Press Release
LONG ISLAND MAN SENTENCED TO THREE TO NINE YEARS FOR STEALING ELDERLY WOMAN’S EAST ELMHURST HOME
Queens District Attorney Melinda Katz announced that Marcus Wilcher was sentenced today to three to nine years in prison for stealing an East Elmhurst home from its elderly owner by using forged documents and by creating a fictitious character – the owner’s purported son — to facilitate the transaction. The home was then sold for $320,000 to a developer who intended to flip it.
District Attorney Katz said: “We will not allow scam artists to get away with targeting homes thinking they will make an easy profit through deed fraud. I created a Housing and Worker Protection Bureau to prosecute bad actors who want to steal people’s most valuable asset, their home. Thank you to the Office of New York State Attorney General Letitia James for their assistance in this prosecution.”
Wilcher, 48, of Carll Drive in Bayshore, pleaded guilty to grand larceny in the second degree before Justice Leigh Cheng on June 21. Today, the defendant was sentenced to three to nine years in prison.
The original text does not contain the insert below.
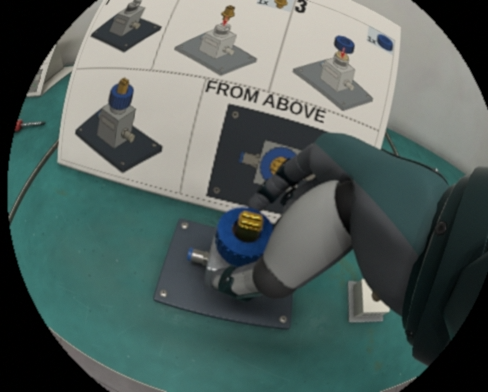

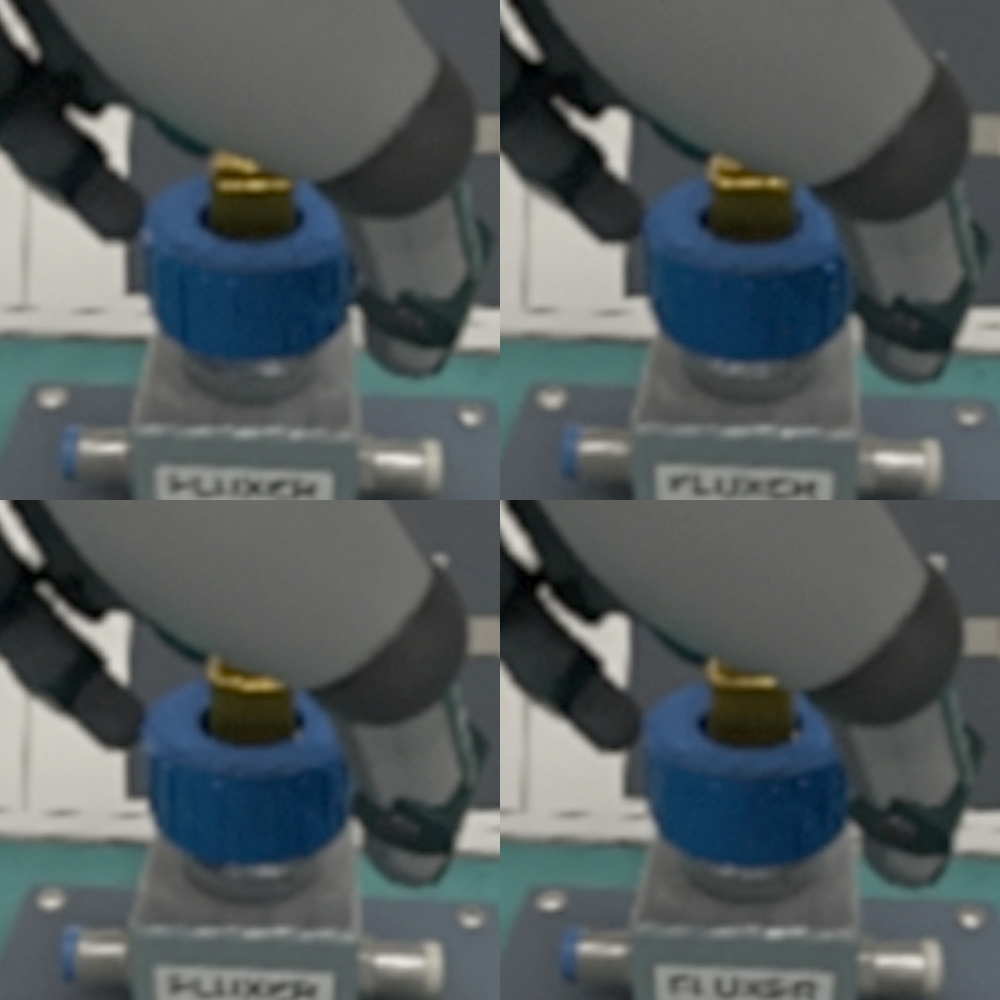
The sentence will run concurrently to the sentence the defendant also received today after a guilty plea in a similar deed theft case brought by the Office of Attorney General Letitia James.
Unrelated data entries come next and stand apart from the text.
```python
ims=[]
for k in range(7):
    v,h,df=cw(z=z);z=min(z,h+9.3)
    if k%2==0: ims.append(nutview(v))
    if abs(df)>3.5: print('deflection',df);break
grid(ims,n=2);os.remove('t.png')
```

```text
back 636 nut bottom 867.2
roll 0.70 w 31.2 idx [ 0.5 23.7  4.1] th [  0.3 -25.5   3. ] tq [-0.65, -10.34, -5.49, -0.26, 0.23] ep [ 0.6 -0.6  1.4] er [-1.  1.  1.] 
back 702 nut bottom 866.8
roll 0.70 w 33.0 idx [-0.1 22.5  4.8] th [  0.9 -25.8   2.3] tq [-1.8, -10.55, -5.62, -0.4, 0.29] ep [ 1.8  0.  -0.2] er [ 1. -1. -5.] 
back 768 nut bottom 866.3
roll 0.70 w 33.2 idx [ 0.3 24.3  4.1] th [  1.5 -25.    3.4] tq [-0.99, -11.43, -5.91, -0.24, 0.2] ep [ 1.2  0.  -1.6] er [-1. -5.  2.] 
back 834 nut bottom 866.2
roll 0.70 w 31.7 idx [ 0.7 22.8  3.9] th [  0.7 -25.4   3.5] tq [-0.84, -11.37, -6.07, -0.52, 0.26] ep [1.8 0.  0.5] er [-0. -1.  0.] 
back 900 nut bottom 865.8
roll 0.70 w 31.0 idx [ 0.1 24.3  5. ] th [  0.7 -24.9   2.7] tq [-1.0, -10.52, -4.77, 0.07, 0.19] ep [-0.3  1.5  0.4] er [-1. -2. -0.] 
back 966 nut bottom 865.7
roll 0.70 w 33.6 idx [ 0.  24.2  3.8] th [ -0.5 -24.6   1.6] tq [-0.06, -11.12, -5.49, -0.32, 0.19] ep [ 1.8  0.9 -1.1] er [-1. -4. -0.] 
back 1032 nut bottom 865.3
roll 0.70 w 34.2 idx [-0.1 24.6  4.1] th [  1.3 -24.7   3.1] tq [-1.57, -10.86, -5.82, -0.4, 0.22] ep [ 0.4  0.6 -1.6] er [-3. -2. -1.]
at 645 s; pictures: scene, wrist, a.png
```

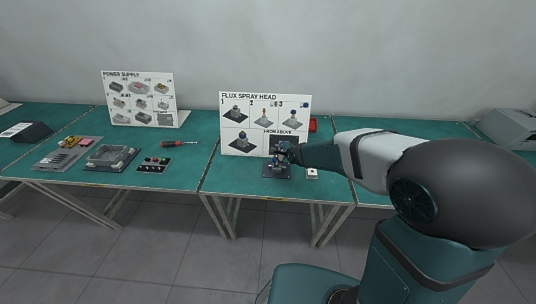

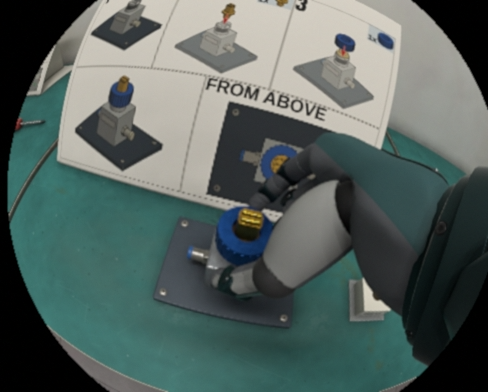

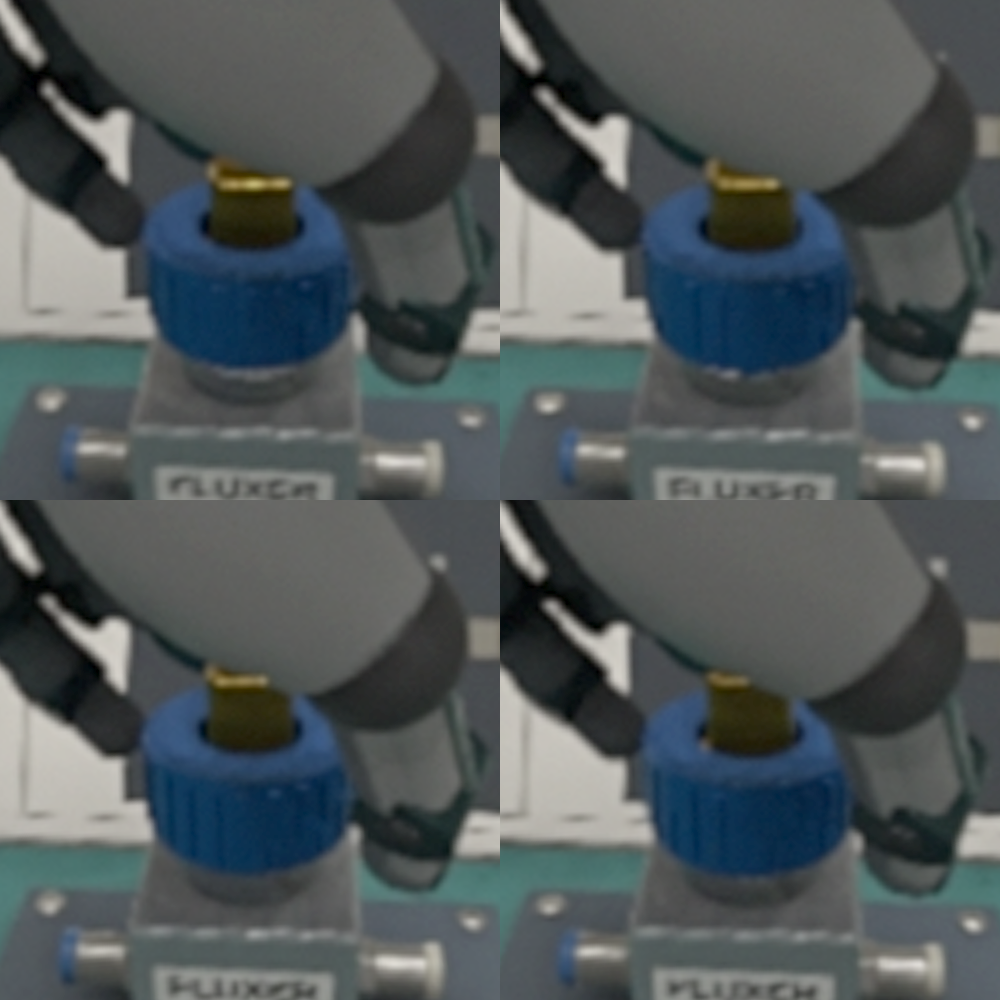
The District Attorney’s office will file a motion and conduct a hearing to apply a state statute to restore the deed to its rightful owner, sparing the victim the time and expense of additional legal proceedings in civil court.
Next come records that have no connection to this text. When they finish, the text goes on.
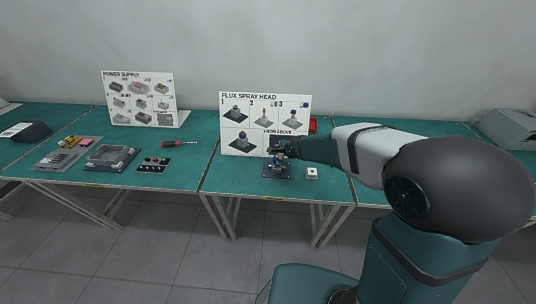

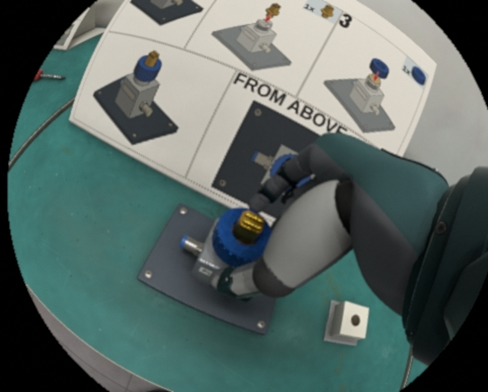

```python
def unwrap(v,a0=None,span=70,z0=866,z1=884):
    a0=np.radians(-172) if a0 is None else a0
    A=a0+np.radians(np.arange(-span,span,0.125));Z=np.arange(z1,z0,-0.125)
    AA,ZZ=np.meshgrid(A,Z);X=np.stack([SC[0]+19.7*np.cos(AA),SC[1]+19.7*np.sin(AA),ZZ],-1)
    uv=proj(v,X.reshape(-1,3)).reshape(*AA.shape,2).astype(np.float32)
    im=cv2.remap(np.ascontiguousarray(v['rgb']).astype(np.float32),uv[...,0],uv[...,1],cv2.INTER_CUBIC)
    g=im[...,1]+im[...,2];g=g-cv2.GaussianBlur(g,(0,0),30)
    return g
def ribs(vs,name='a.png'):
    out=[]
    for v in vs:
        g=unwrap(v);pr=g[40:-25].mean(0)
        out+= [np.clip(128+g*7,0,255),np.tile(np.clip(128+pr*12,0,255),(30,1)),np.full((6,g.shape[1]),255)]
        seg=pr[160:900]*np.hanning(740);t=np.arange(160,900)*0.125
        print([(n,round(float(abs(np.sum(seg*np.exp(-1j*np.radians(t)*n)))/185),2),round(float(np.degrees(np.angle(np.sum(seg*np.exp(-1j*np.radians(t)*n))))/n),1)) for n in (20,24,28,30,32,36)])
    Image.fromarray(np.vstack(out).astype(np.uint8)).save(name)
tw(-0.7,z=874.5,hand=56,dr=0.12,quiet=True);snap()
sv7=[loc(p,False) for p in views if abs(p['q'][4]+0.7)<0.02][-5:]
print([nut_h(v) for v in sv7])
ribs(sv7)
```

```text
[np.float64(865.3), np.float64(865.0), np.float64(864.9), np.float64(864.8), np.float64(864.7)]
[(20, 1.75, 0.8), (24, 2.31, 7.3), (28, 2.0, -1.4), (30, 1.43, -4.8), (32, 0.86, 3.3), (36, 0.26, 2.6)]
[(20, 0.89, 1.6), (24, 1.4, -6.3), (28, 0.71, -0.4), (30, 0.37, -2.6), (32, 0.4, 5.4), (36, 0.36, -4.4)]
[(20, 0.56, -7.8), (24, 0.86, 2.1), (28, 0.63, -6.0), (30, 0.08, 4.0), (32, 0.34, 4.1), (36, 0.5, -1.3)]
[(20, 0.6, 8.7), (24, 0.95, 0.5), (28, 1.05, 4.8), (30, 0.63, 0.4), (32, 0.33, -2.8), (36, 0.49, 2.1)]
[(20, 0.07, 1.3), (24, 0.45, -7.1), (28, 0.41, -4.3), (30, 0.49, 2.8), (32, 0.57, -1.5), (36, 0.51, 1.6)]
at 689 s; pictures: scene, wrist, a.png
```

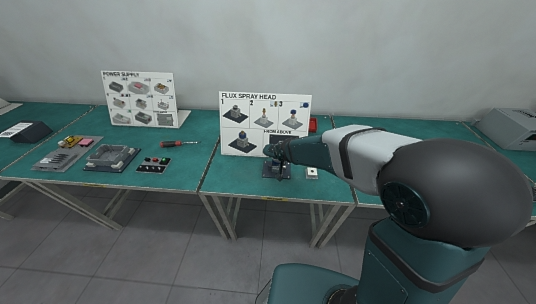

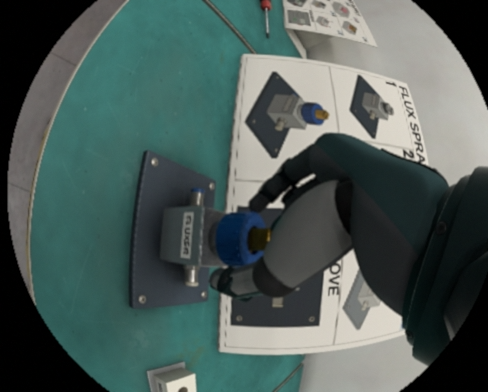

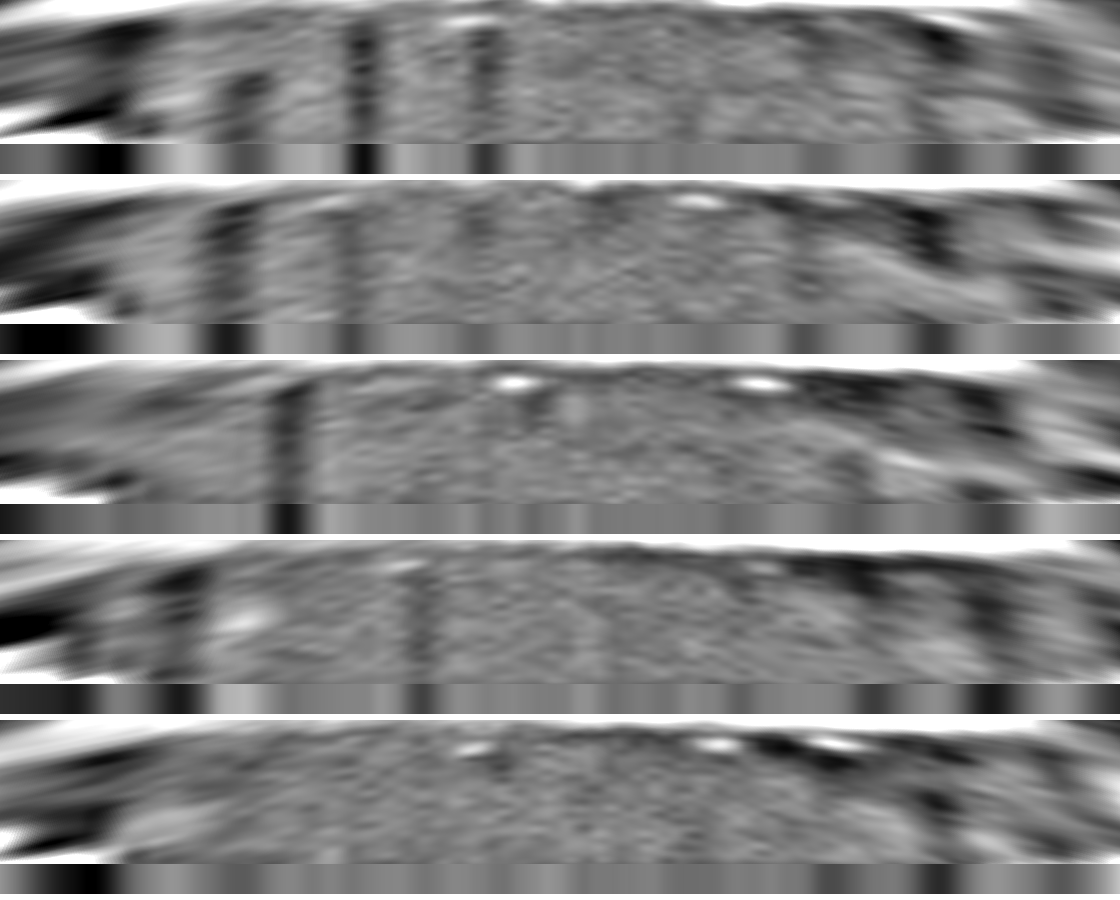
According to the charges and plea agreement:
- The victim owned a home on 106th Street in East Elmhurst since May 1974 and was not living there in autumn of 2022.
- On November 1, 2022, Marcus Wilcher filed a deed with the New York City Department of Finance transferring the property from its rightful owner to an LLC, with a sale price of $320,000.
- To facilitate the property transfer, Wilcher obtained identifying information about the rightful owner such as her date of birth and Social Security number and then created a forged New York state driver’s license in the name of the owner.
- Wilcher also created an email address purported to belong to the owner and invented a character named “Paul” who was supposed to be her son.
- The defendant – operating as “Paul” – hired an attorney to represent the owner and her “son.” He forged a power of attorney so the lawyer could represent the owner in real estate, banking and business transactions.
- After an investigation, it was determined that the victim did not grant power of attorney to the lawyer and her signature on the documents was forged; the lawyer hired by the defendant said he had never met the property owner and communicated with someone he believed to be the victim’s son; the phone number purported to belong to the owner was actually Wilcher’s number; the contract of sale for the property was electronically signed using a fake email address that was tied to Wilcher; and the proceeds from the sale of the house were transferred to bank accounts belonging to Wilcher.
Senior Assistant District Attorney Talia Vogel of the District Attorney’s Housing and Worker Protection Bureau is prosecuting the case under the supervision of Assistant District Attorneys William Jorgenson, Bureau Chief, Christina Hanophy, Senior Deputy Chief, and Rachel Stein, Deputy Chief, under the overall supervision of Executive Assistant District Attorney for Investigations Gerard A. Brave.